Plan would aid social security transfer

By Chen Xin (China Daily) Updated: 2012-05-03 10:19

China plans to establish a system that will efficiently help with the transfer and continuation of workers' social security accounts after they change workplaces, the State Council said on Wednesday.

The State Council approved a five-year plan to speed up the establishment of a network to cover both urban and rural residents by 2015.

There are five types of social insurance in China: basic endowment, basic medical, unemployment, work injury and maternity.
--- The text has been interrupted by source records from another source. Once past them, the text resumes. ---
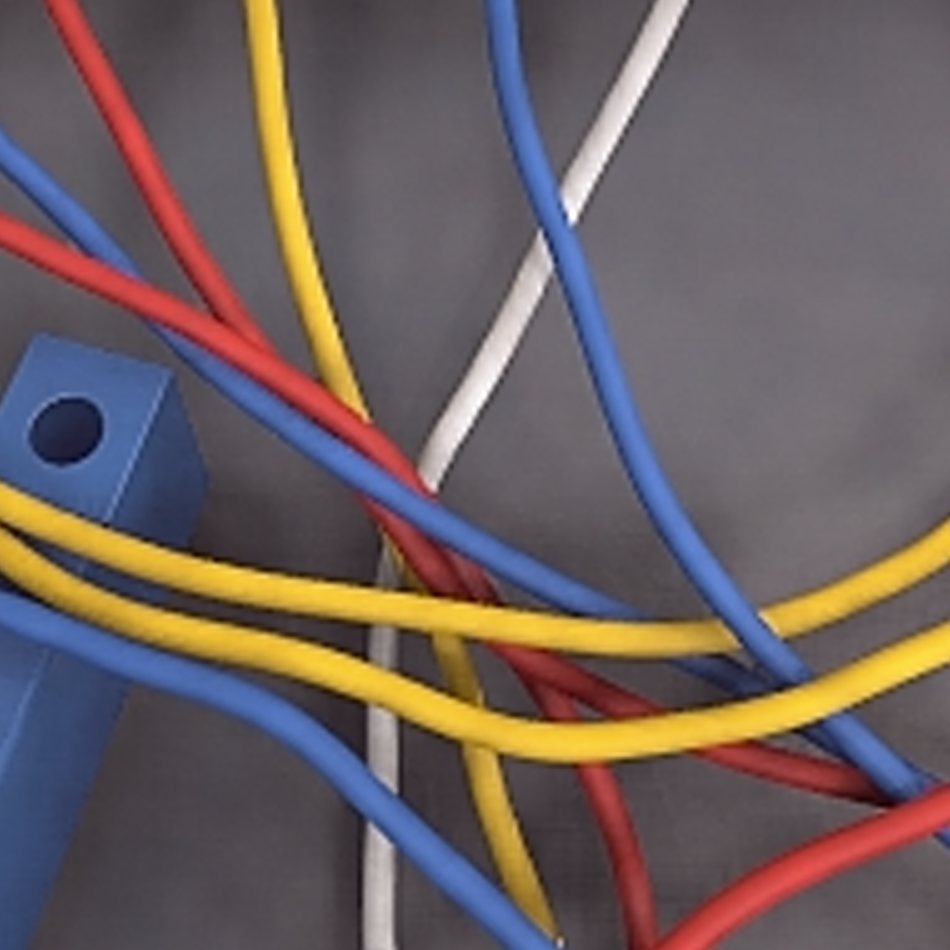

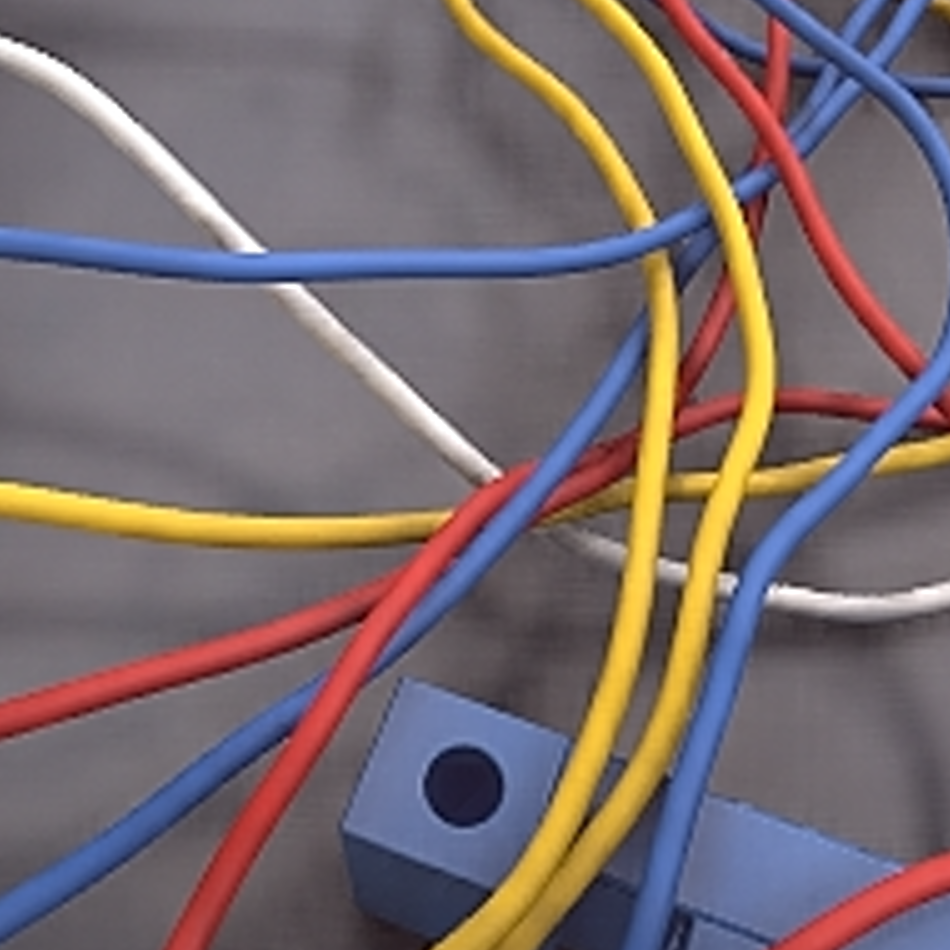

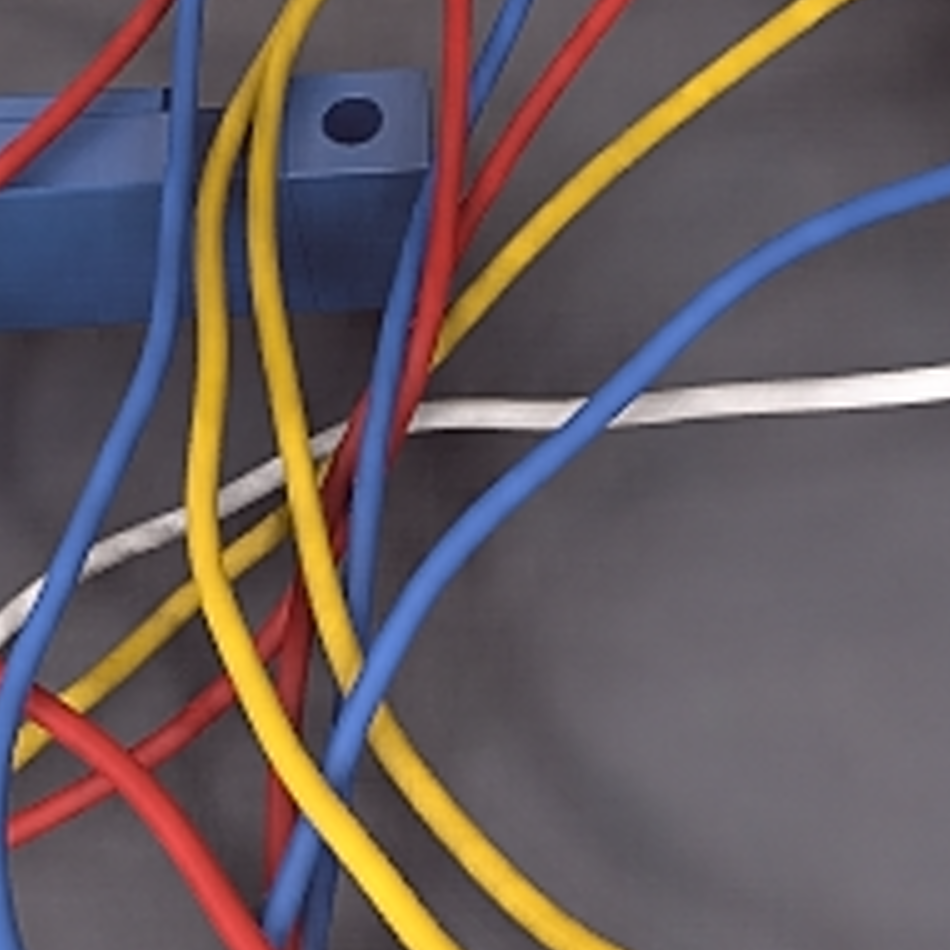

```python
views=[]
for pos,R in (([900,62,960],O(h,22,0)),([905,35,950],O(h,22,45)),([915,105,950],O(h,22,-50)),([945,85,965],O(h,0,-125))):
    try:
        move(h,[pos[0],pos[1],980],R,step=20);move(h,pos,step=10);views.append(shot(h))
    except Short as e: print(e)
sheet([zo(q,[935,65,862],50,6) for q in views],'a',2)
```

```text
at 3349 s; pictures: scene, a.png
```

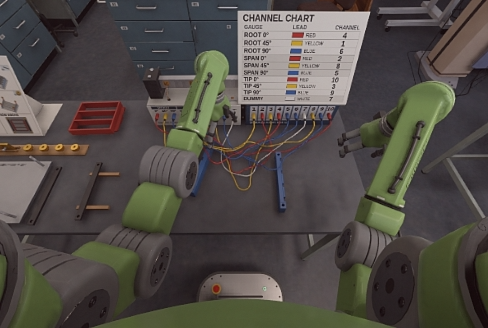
A government circular that took effect in 2010 ensures that workers can have their basic endowment insurance payments transferred and continued when they change jobs.

But experts say insufficient facilities and different software used in various workplaces have made the transfer inefficient.

Lu Xuejing, a social security expert at Beijing-based Capital University of Economics and Business, said only around 730,000 workers had their pension accounts successfully transferred by the end of 2011, though many more people than that had changed workplaces.

"So few transfers suggests that time is needed to perfect the system," she said.

Local governments are not yet well-prepared for the implementation because they do not share the same information system and software, so problems can occur when linking up accounts, Lu said.

Many places also lack sufficient skilled personnel, she said.

Zheng Bingwen, head of the Global Pension Fund Research Center at the Chinese Academy of Social Sciences, said insufficient facilities in some remote areas also delay transfers.

The circular stipulates that pension account transfers and continuation should be completed within 30 days.

The number of migrant works who participated in basic endowment insurance declined by 760,000 from the end of 2011 to the end of March this year, according to the Ministry of Human Resources and Social Security.

Yin Chengji, a spokesman for the ministry, said labor flow has led to a smaller number of endowment insurance participants.

Lu partly attributed it to the inefficiency of the pension accounts transfer.

"Complicated procedures and inefficient operation make many migrant workers shy away from the pension system," she said.

Chinese law stipulates that workers can collect pensions after they pay into endowment insurance for 15 years.

To make the project more efficient, Lu suggests that a unified information platform be set up, the same software used across the country and more skilled personnel trained.

Regarding the other four social insurance programs, Zheng said the benefits of basic medical, unemployment, work injury and maternity insurances can be used immediately, so it's unnecessary to consider their transfer and continuation.